Domingo Germán strutted off the mound after a dominant seventh inning, having protected a bid for history with a four-strikeout inning against the heart of the Red Sox’s lineup. His pitches were crisp, his performance was electric and he knew exactly what was in the hit column.

By the end of the eighth, Germán was hanging his head in the visiting dugout alongside the rest of his teammates. Germán surrendered a loud double, then had to watch as the Red Sox rallied for five runs, dealing the Yankees a 5-4 defeat Sunday that immediately ranked among the club’s worst losses of their season.

“It’s like you find yourself on top of the world, and all of a sudden, you’re free falling,” Germán said through an interpreter. “You fall fast. It’s so hard to even process — like, ‘What happened? How did it happen?’ It’s hard to even analyze everything that goes on. It’s extremely tough.”

German’s 93rd pitch was scorched to deep right field by Alex Verdugo, soaring over Greg Allen’s head and bouncing against the Red Sox’s bullpen wall. That prompted a call to the bullpen for Jonathan Loaisiga, who surrendered hits to all four batters he faced, with Hunter Renfroe, Christian Vázquez and Kiké Hernández drilling run-scoring knocks.

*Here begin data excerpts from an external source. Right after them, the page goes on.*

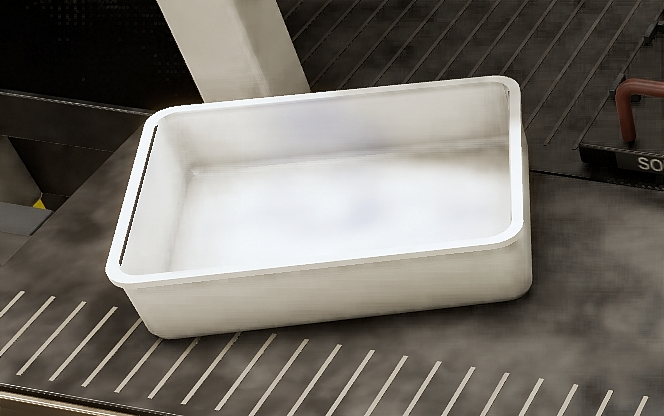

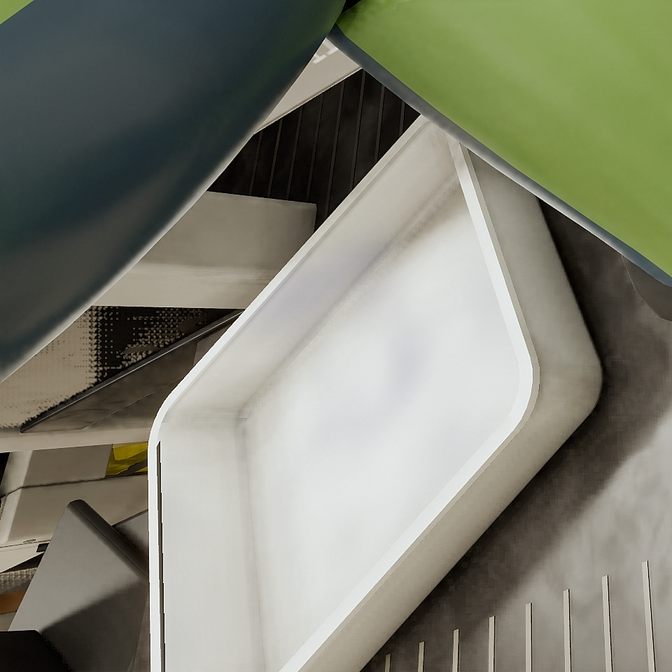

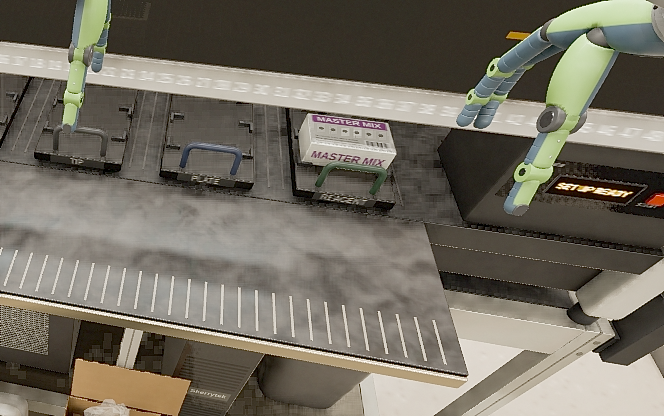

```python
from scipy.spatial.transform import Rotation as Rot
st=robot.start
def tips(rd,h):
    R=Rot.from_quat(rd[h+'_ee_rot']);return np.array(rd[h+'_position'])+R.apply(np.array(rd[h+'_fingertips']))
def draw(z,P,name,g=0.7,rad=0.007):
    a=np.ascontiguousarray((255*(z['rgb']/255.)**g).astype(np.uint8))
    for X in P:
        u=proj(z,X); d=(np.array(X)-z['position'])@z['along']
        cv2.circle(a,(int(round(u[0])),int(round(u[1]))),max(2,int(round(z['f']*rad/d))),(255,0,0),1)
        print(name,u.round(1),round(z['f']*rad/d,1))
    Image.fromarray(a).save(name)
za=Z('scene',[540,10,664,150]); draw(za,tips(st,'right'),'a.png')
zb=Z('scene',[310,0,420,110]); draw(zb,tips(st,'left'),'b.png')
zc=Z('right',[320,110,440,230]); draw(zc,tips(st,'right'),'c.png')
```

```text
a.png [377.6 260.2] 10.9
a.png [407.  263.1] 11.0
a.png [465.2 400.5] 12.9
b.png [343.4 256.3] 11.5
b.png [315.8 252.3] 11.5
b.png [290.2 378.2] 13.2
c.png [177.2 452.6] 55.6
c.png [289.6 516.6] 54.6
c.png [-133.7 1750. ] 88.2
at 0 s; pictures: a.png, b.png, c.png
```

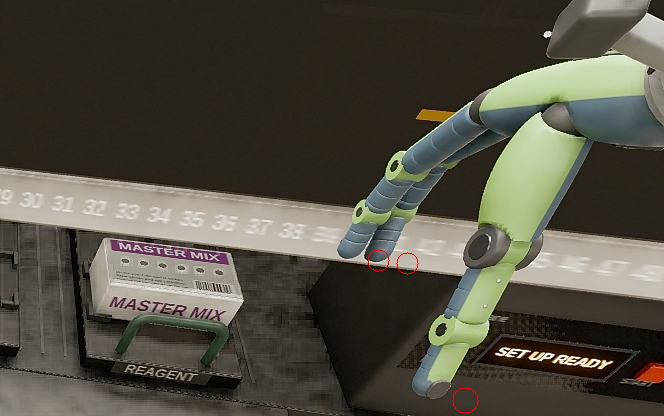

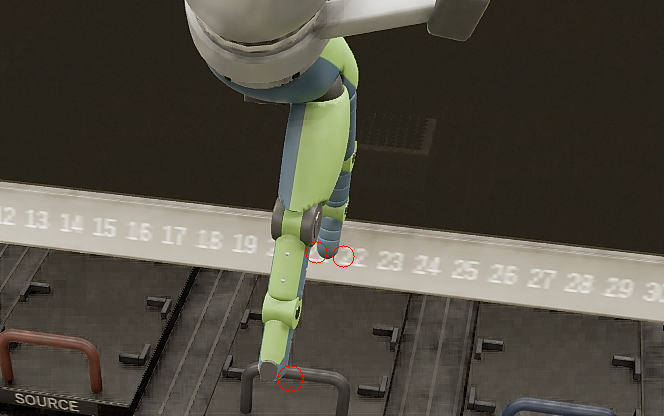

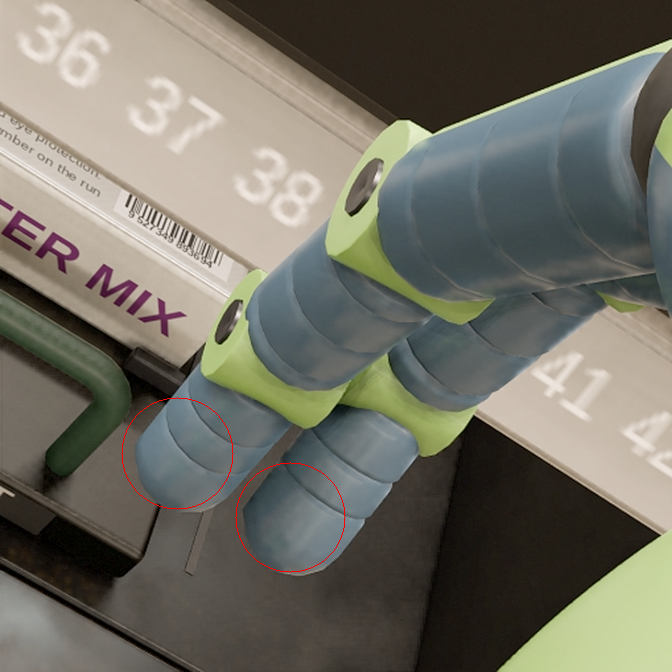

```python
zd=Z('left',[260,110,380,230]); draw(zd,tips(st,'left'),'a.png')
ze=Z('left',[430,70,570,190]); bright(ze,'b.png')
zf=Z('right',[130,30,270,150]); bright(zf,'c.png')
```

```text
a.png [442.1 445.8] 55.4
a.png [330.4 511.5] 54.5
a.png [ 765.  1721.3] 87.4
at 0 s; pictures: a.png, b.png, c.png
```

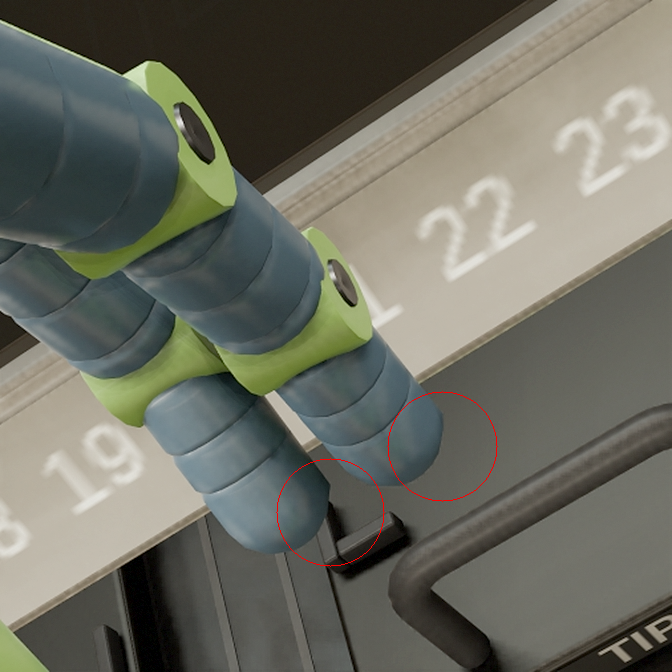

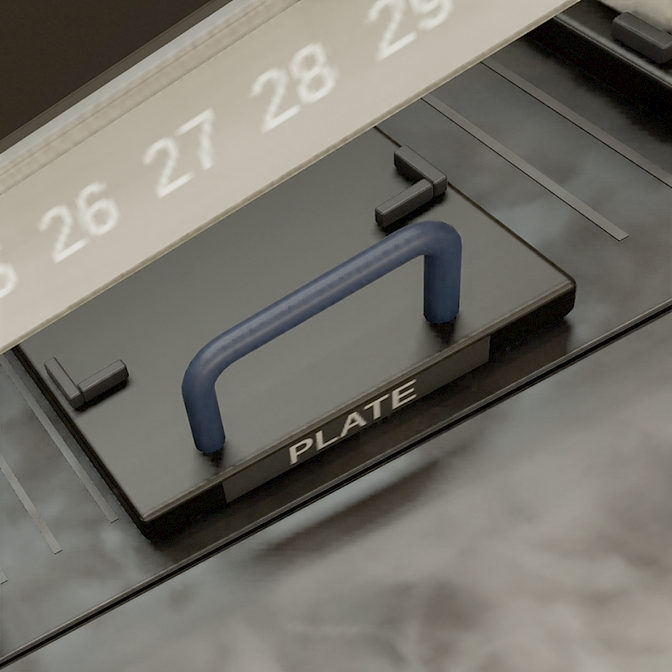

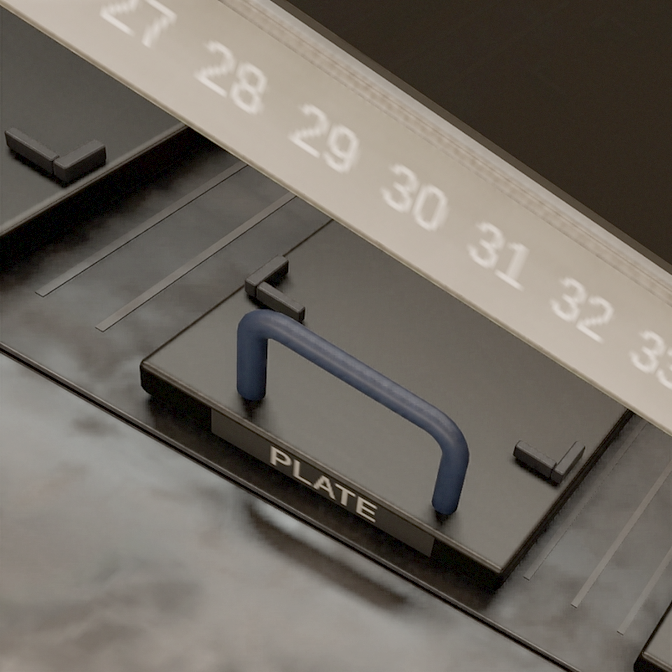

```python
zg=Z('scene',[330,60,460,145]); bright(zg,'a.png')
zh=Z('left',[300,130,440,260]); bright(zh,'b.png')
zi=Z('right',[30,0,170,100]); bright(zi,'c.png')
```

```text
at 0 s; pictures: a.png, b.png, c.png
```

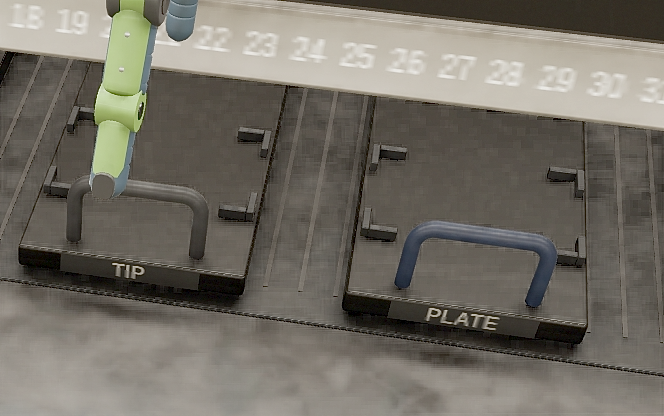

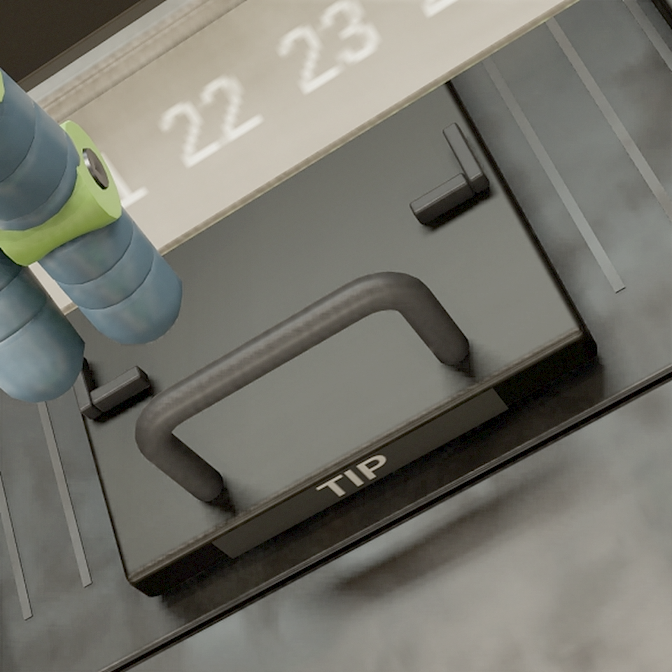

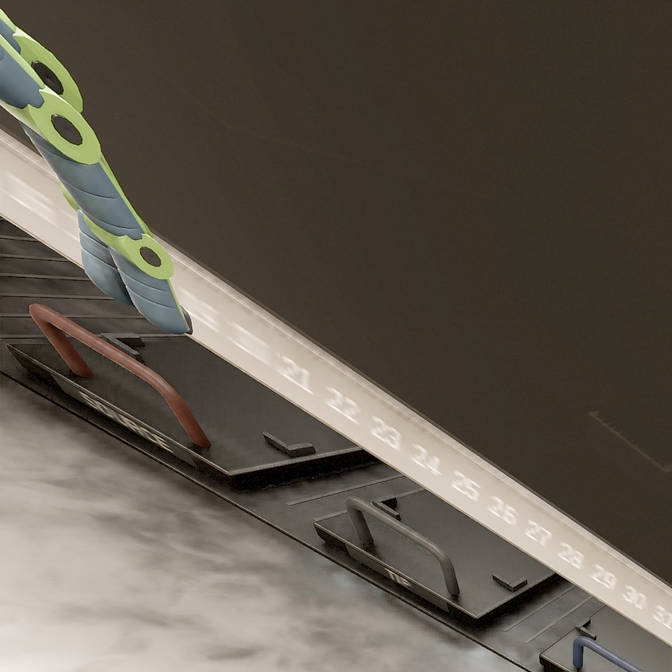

Pinch-hitter Kevin Plawecki greeted Zack Britton with a game-tying groundout, and Xander Bogaerts’ sacrifice fly put Boston ahead. Matt Barnes closed out the ninth around Giancarlo Stanton’s two-out single, sealing the Yanks’ third loss in four games this weekend and their 10th defeat in 13 tries vs. Boston overall.

“I wasn’t able to locate my slider for strikes and my sinker wasn’t moving,” Loaisiga said through an interpreter. “It’s been a very important pitch for me the whole season, and unfortunately today it didn’t have the action that it’s had in the past. It’s a bad day for me. It hurts.”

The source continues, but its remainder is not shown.